According to Commander Gwen Elliot, the Pittsburgh Police Force, one of the most diverse law enforcement teams in the United States, is changing as a result of a 1991 decision striking down an affirmative action program that took effect in 1976. Before the program took effect, no women in blue served Pittsburgh, but now one in four officers on the Force is female, compared to about one in ten nationwide. But without the court-ordered program, over 90 % of officers newly hired have been male.

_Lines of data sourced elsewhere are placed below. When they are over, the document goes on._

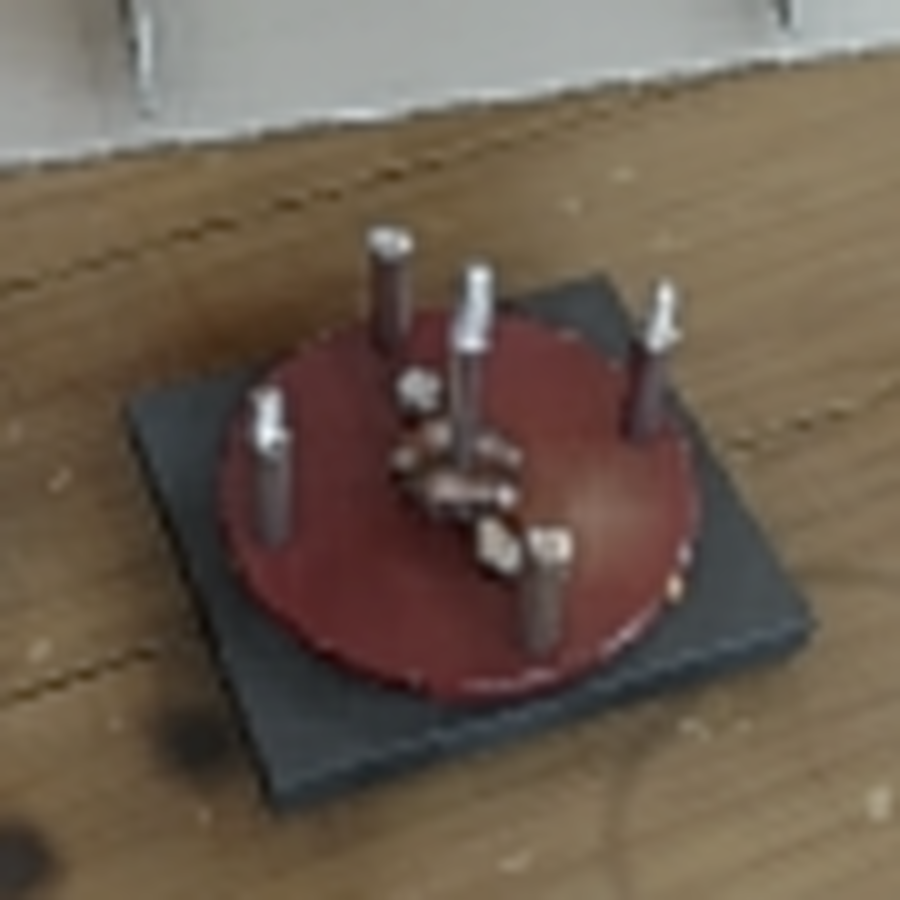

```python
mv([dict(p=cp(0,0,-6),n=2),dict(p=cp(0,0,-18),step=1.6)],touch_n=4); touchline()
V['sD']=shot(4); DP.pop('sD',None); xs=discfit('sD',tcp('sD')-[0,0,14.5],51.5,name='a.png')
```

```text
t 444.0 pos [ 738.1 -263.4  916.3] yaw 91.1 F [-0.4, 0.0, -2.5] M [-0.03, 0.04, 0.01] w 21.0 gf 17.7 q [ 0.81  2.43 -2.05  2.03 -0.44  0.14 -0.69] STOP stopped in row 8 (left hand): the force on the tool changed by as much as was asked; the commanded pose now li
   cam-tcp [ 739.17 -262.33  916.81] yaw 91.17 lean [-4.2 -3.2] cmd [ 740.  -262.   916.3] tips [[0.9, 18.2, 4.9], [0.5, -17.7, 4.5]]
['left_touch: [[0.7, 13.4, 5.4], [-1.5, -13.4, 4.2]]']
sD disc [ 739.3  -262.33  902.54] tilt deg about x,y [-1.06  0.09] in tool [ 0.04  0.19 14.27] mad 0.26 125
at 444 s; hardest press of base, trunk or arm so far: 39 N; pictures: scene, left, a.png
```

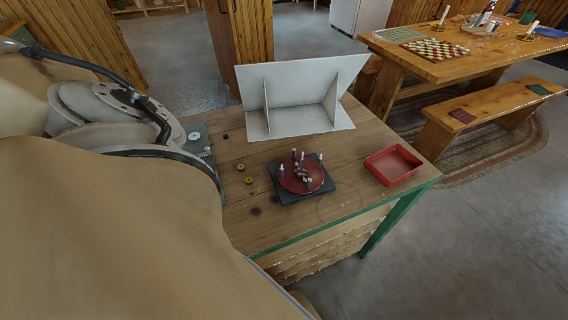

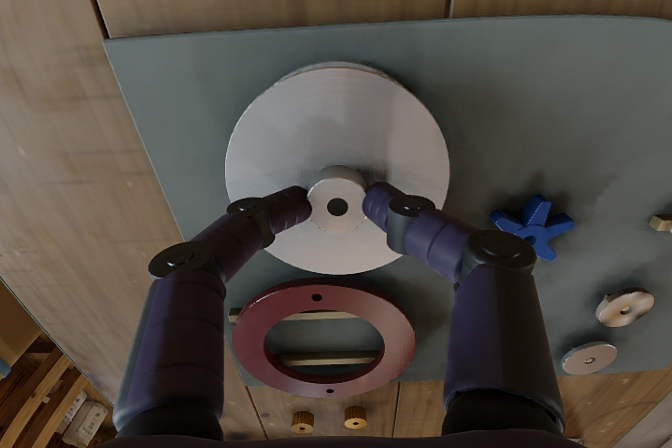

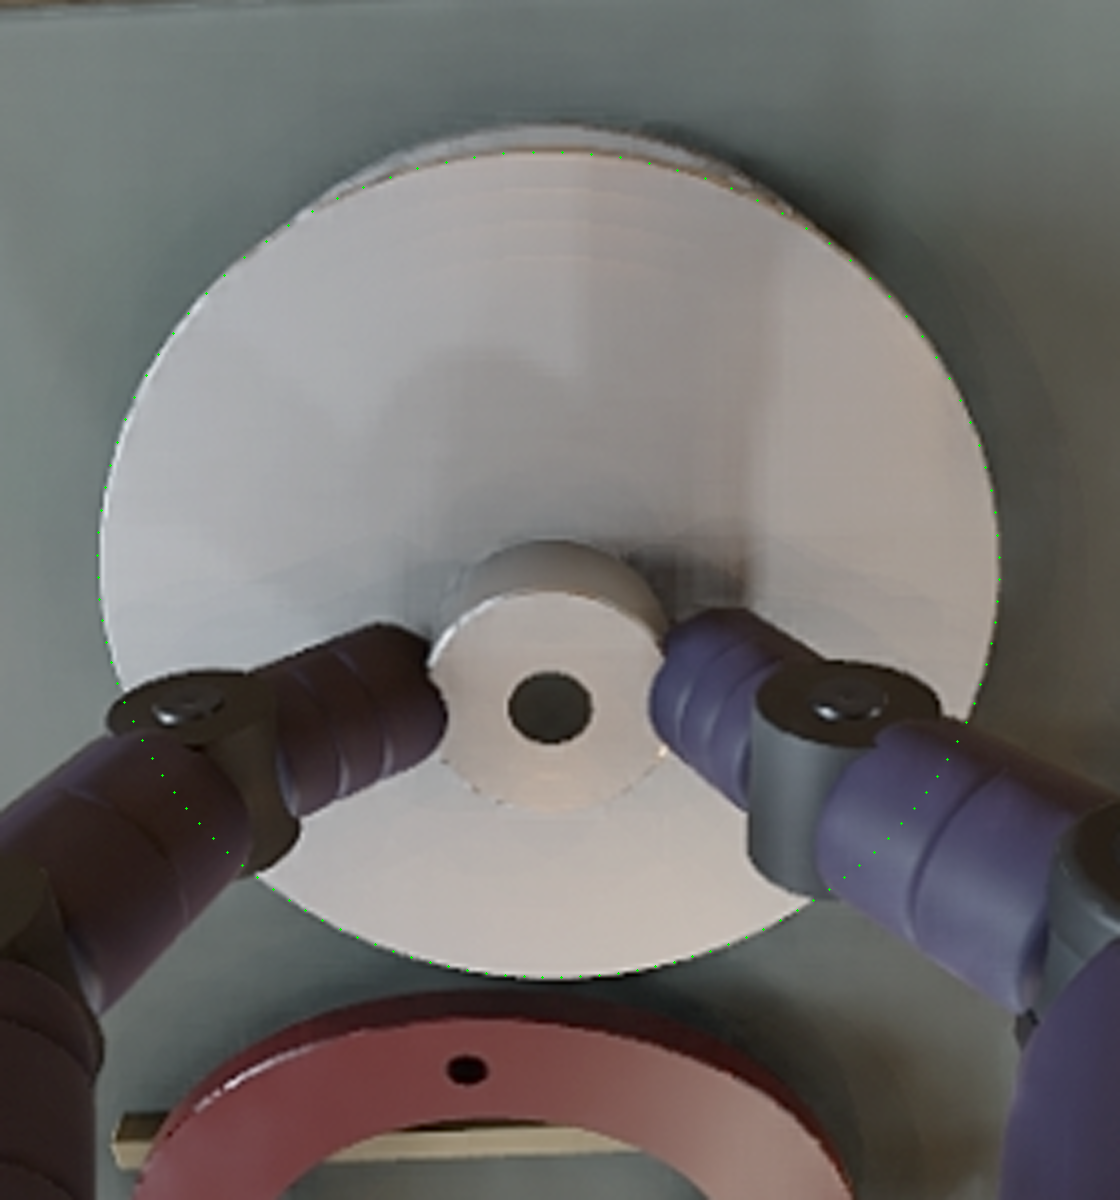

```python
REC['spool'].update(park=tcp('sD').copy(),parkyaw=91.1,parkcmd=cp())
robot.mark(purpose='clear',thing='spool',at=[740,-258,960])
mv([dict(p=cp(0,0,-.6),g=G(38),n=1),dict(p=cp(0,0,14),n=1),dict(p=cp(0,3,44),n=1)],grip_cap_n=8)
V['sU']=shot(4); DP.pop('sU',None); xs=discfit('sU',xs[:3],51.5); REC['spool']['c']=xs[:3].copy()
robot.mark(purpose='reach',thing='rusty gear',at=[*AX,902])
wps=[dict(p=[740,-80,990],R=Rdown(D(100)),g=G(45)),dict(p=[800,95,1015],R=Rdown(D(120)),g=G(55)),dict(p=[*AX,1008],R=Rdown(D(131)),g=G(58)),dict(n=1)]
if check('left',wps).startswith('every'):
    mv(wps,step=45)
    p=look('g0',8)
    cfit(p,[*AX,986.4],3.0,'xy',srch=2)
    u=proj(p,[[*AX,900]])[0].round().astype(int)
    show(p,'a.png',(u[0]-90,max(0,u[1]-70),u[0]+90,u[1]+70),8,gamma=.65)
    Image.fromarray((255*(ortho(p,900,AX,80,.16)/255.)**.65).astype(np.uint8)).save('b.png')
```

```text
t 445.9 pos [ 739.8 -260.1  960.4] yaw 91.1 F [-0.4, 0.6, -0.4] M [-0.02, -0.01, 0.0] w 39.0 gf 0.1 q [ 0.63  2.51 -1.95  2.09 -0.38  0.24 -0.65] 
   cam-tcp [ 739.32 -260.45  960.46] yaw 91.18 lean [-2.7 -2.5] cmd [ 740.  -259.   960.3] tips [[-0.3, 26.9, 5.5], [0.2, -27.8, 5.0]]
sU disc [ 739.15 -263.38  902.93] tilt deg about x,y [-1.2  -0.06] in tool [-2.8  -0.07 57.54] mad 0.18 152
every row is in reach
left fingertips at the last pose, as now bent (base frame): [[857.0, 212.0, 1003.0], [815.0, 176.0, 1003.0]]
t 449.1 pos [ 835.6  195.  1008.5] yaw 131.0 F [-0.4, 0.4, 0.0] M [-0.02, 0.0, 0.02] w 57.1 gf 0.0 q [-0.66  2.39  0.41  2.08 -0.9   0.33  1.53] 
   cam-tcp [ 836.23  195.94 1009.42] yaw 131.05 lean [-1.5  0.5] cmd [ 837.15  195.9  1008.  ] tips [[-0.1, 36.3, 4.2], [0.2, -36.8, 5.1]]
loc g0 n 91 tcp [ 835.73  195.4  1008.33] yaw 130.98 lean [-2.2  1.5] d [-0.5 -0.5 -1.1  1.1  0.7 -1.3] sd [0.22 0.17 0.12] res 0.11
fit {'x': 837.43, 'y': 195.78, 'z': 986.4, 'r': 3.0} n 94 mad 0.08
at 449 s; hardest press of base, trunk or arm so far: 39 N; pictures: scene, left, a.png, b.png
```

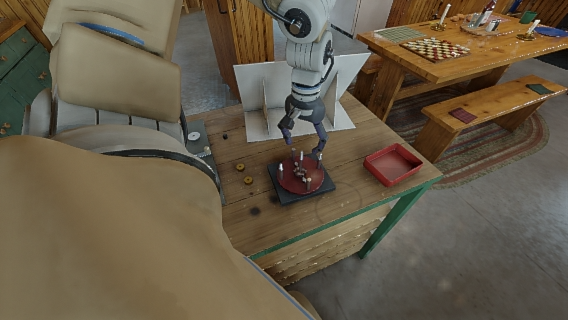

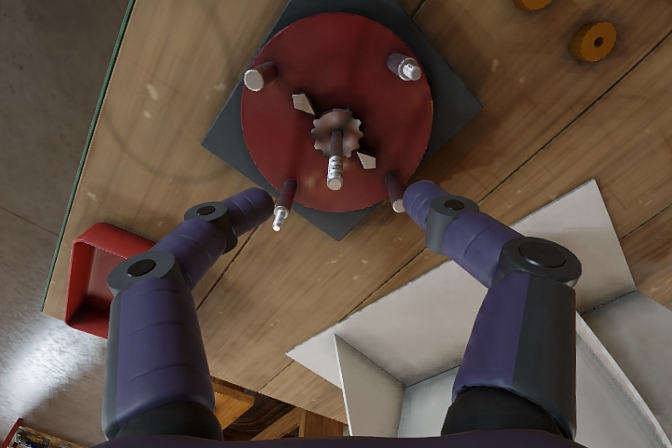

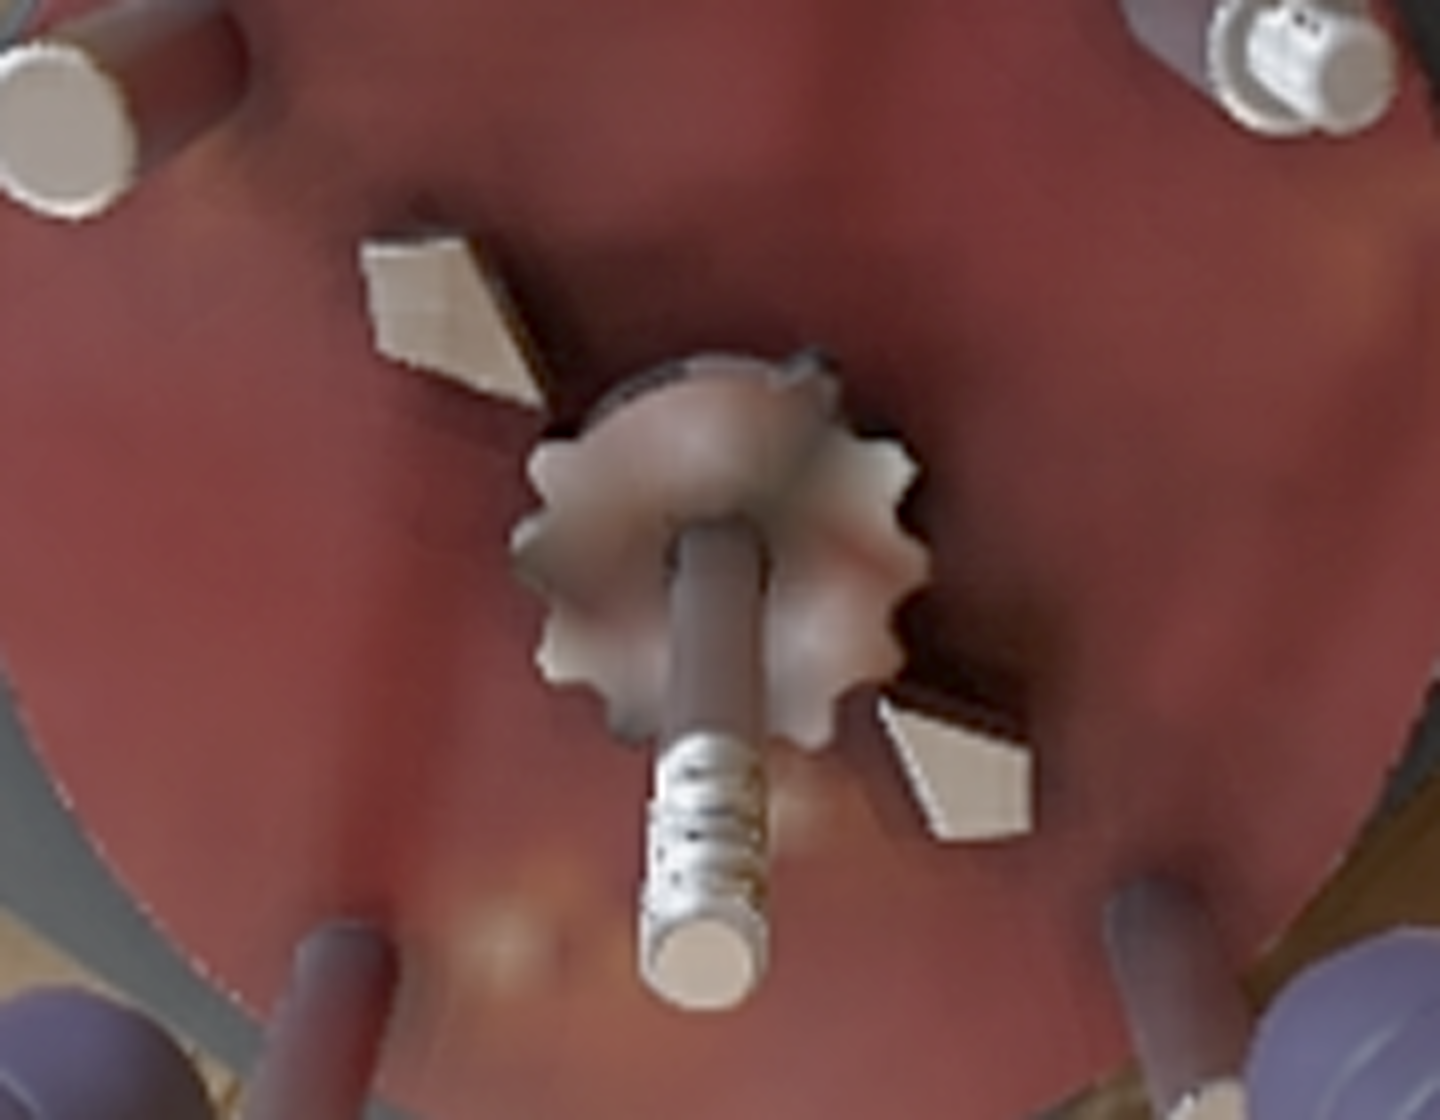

Elliot serves on the advisory board of the National Center for Women & Policing (NCWP), a project of FMF working toward parity in the nation’s law enforcement agencies. Its second annual survey on the status of women in the largest agencies, Equality Denied: The Status of Women in Policing: 1998, reveals that only 13.8% of all sworn officers are female. One factor contributing to this inequality is the fact that many law enforcement offices, including Pittsburgh’s Force, award bonus points on entry tests to candidates with military experience. With women currently representing only 13.7% of active military personnel, and discrimination against women within the military, this means for fewer women veteran candidates.
NCWP’s report does demonstrate areas of progress: affirmative action programs work to integrate law enforcement agencies. Equality Denied shows that eight of the ten municipal agencies with the highest percentage increase in sworn women officers have some court-ordered affirmative action program in place.